Can the Addition of Hydrogen to Natural Gas Reduce the Explosion Risk?


One of the main benefits sought by including hydrogen in the alternative fuels mix is emissions reduction – eventually by 100%. However, in the near term, there is a very significant cost differential between fossil fuels and hydrogen. Hythane (a blend of hydrogen and natural gas) can act as a viable next step on the path to an ultimate hydrogen economy as a fuel blend consisting of 8−30 % hydrogen in methane can reduce emissions while not requiring significant changes in existing infrastructure. This work seeks to evaluate whether hythane may be safer than both hydrogen and methane under certain conditions. This is due to the fact hythane combines the positive safety properties of hydrogen (strong buoyancy, high diffusivity) and methane (much lower flame speeds and narrower flammability limits as compared to hydrogen). For this purpose, several different mixture compositions (e.g. 8 %, 20 % and 30 % hydrogen) are considered.
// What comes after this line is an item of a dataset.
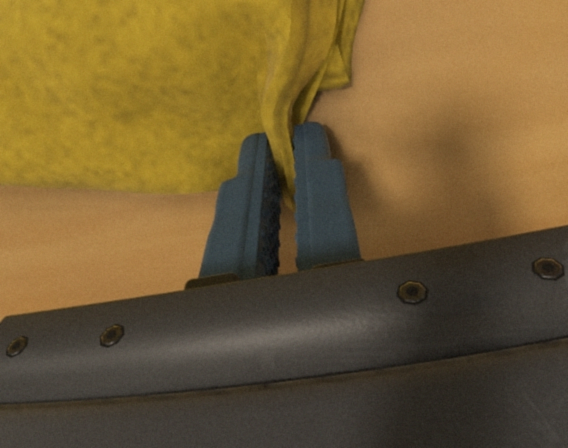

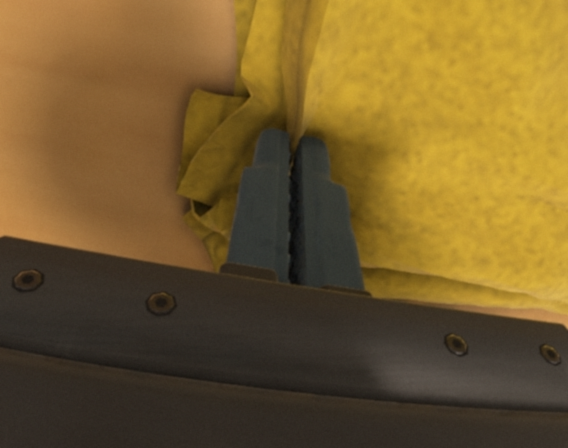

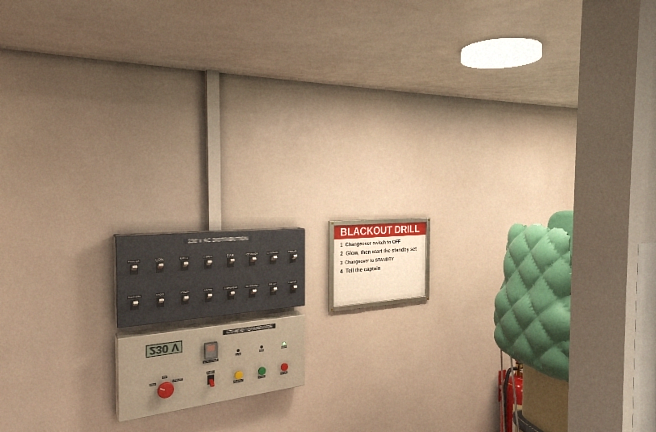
The evaluation of (a) dispersion characteristics (which are more positive than for methane), (b) combustion characteristics (which are closer to methane than hydrogen), and (c) Combined dispersion + explosion risk is performed. This risk is expected to be comparable to that of pure methane, possibly lower in some situations, and definitely lower than for pure hydrogen. The work is performed using the CFD software FLACS that has been well-validated for safety studies of both natural gas/methane and hydrogen systems. The first part of the work will involve validating the flame speeds and flammability limits predicted by FLACS against values available in literature. The next part of the work involves validating the overpressures predicted by the CFD tool for combustion of premixed mixtures of methane and hydrogen with air against available experimental data. In the end, practical systems such as vehicular tunnels, garages, etc. is used to demonstrate positive safety benefits of hythane with comparisons to similar simulations for both hydrogen and methane.